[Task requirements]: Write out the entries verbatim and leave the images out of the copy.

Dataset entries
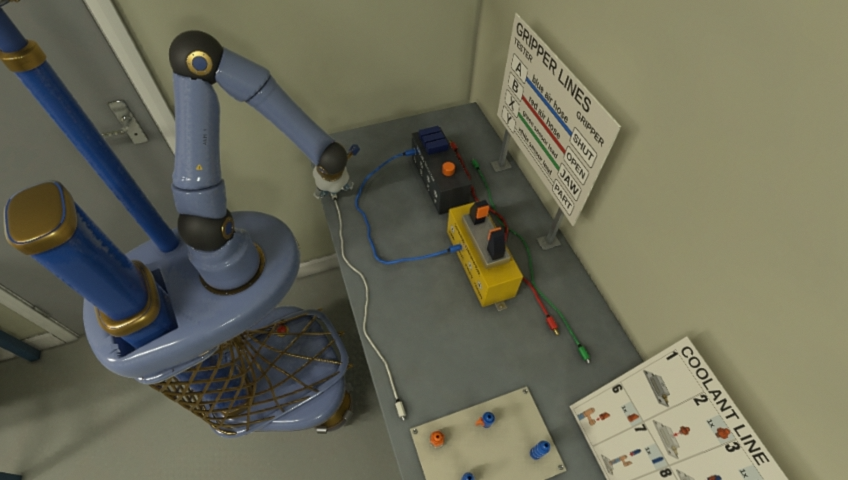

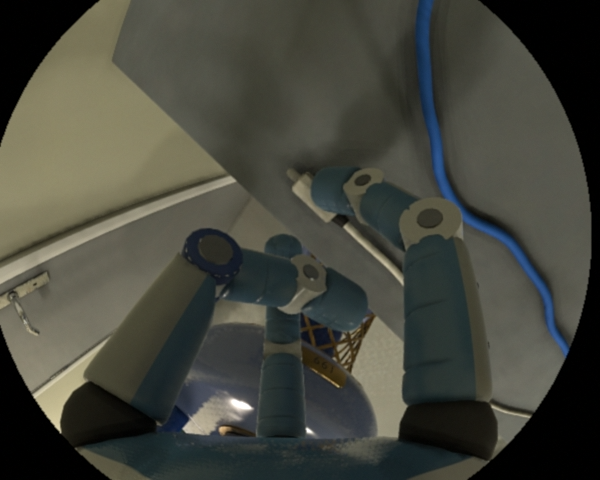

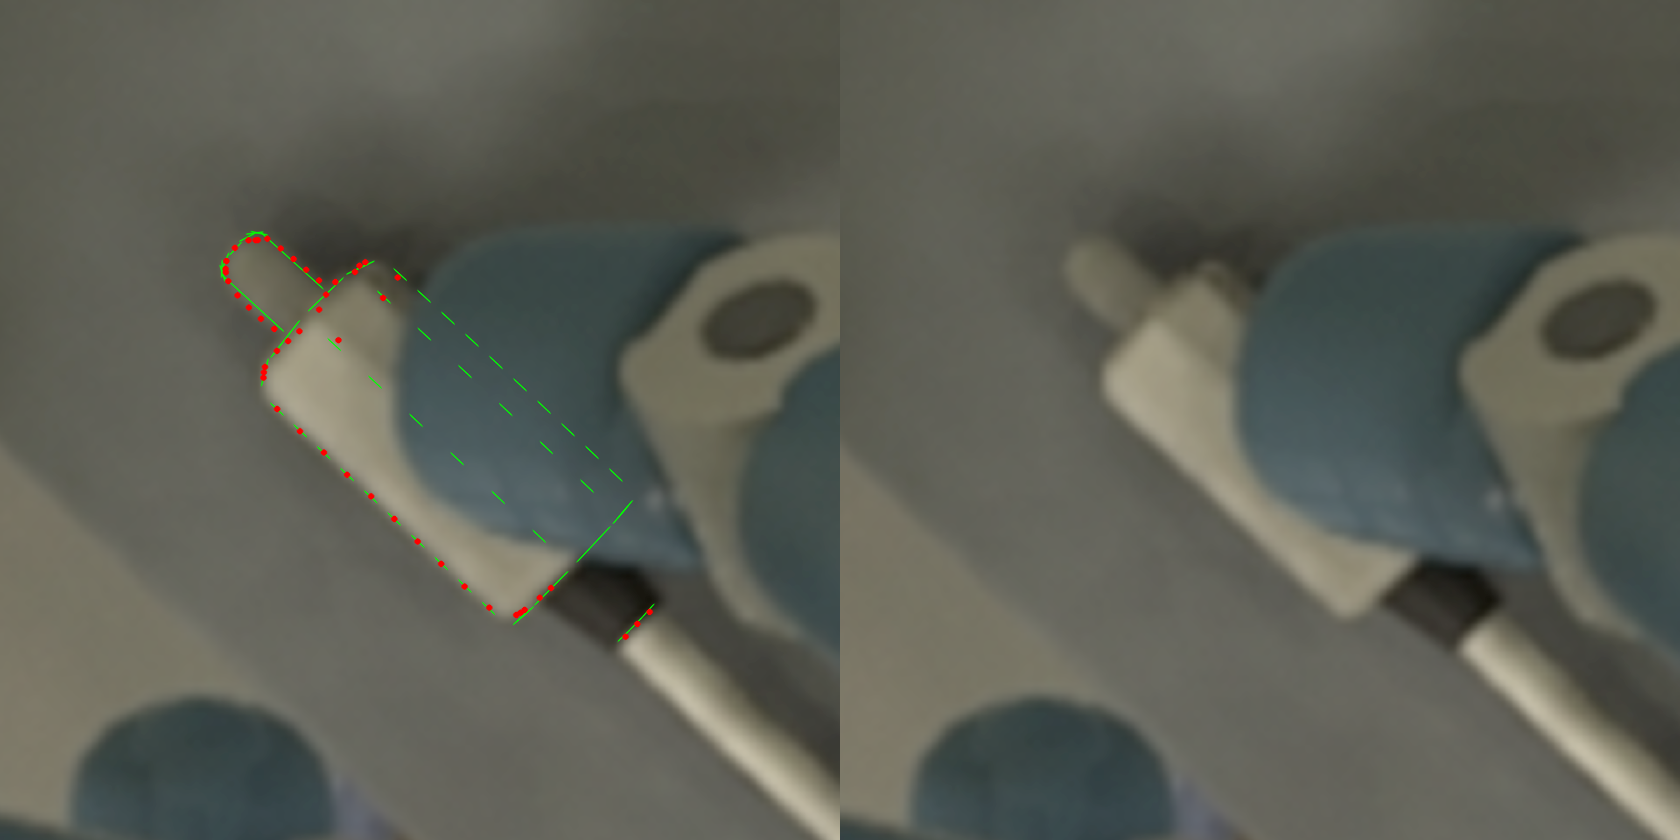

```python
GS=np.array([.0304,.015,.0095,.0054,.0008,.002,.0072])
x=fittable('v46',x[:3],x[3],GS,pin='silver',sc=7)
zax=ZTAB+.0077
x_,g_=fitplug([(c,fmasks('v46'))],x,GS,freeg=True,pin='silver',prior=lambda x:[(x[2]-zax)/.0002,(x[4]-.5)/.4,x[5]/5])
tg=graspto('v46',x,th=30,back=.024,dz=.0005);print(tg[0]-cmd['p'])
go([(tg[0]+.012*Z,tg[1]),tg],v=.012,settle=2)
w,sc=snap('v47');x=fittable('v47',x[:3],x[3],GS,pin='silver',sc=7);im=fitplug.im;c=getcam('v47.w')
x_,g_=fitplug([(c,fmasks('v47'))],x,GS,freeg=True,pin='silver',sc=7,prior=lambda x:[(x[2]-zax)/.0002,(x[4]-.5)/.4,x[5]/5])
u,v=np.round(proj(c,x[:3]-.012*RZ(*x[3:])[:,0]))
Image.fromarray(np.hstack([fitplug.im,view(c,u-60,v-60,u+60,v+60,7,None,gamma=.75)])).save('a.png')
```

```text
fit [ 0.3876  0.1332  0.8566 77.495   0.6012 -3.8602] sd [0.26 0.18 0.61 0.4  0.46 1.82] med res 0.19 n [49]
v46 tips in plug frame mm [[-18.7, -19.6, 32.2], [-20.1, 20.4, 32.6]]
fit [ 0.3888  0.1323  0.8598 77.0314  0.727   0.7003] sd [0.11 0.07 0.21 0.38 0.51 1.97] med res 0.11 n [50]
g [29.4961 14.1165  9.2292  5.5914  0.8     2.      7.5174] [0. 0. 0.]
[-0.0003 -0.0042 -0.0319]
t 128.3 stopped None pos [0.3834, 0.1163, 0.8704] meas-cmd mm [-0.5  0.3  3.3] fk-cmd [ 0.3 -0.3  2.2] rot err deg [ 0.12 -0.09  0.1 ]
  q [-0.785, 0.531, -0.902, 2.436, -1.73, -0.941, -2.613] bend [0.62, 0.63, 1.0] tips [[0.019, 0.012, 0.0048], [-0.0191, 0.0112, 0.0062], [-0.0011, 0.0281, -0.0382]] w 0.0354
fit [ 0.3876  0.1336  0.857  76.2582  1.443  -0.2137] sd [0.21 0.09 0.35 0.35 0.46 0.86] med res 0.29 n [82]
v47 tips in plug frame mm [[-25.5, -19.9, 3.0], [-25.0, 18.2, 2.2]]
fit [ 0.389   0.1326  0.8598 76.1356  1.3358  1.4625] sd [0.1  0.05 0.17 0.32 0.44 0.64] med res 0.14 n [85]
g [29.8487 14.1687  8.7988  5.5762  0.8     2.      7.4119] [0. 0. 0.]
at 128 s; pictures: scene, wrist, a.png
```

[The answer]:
```python
GS=np.array([.0304,.015,.0095,.0054,.0008,.002,.0072])
x=fittable('v46',x[:3],x[3],GS,pin='silver',sc=7)
zax=ZTAB+.0077
x_,g_=fitplug([(c,fmasks('v46'))],x,GS,freeg=True,pin='silver',prior=lambda x:[(x[2]-zax)/.0002,(x[4]-.5)/.4,x[5]/5])
tg=graspto('v46',x,th=30,back=.024,dz=.0005);print(tg[0]-cmd['p'])
go([(tg[0]+.012*Z,tg[1]),tg],v=.012,settle=2)
w,sc=snap('v47');x=fittable('v47',x[:3],x[3],GS,pin='silver',sc=7);im=fitplug.im;c=getcam('v47.w')
x_,g_=fitplug([(c,fmasks('v47'))],x,GS,freeg=True,pin='silver',sc=7,prior=lambda x:[(x[2]-zax)/.0002,(x[4]-.5)/.4,x[5]/5])
u,v=np.round(proj(c,x[:3]-.012*RZ(*x[3:])[:,0]))
Image.fromarray(np.hstack([fitplug.im,view(c,u-60,v-60,u+60,v+60,7,None,gamma=.75)])).save('a.png')
```

```text
fit [ 0.3876  0.1332  0.8566 77.495   0.6012 -3.8602] sd [0.26 0.18 0.61 0.4  0.46 1.82] med res 0.19 n [49]
v46 tips in plug frame mm [[-18.7, -19.6, 32.2], [-20.1, 20.4, 32.6]]
fit [ 0.3888  0.1323  0.8598 77.0314  0.727   0.7003] sd [0.11 0.07 0.21 0.38 0.51 1.97] med res 0.11 n [50]
g [29.4961 14.1165  9.2292  5.5914  0.8     2.      7.5174] [0. 0. 0.]
[-0.0003 -0.0042 -0.0319]
t 128.3 stopped None pos [0.3834, 0.1163, 0.8704] meas-cmd mm [-0.5  0.3  3.3] fk-cmd [ 0.3 -0.3  2.2] rot err deg [ 0.12 -0.09  0.1 ]
  q [-0.785, 0.531, -0.902, 2.436, -1.73, -0.941, -2.613] bend [0.62, 0.63, 1.0] tips [[0.019, 0.012, 0.0048], [-0.0191, 0.0112, 0.0062], [-0.0011, 0.0281, -0.0382]] w 0.0354
fit [ 0.3876  0.1336  0.857  76.2582  1.443  -0.2137] sd [0.21 0.09 0.35 0.35 0.46 0.86] med res 0.29 n [82]
v47 tips in plug frame mm [[-25.5, -19.9, 3.0], [-25.0, 18.2, 2.2]]
fit [ 0.389   0.1326  0.8598 76.1356  1.3358  1.4625] sd [0.1  0.05 0.17 0.32 0.44 0.64] med res 0.14 n [85]
g [29.8487 14.1687  8.7988  5.5762  0.8     2.      7.4119] [0. 0. 0.]
at 128 s; pictures: scene, wrist, a.png
```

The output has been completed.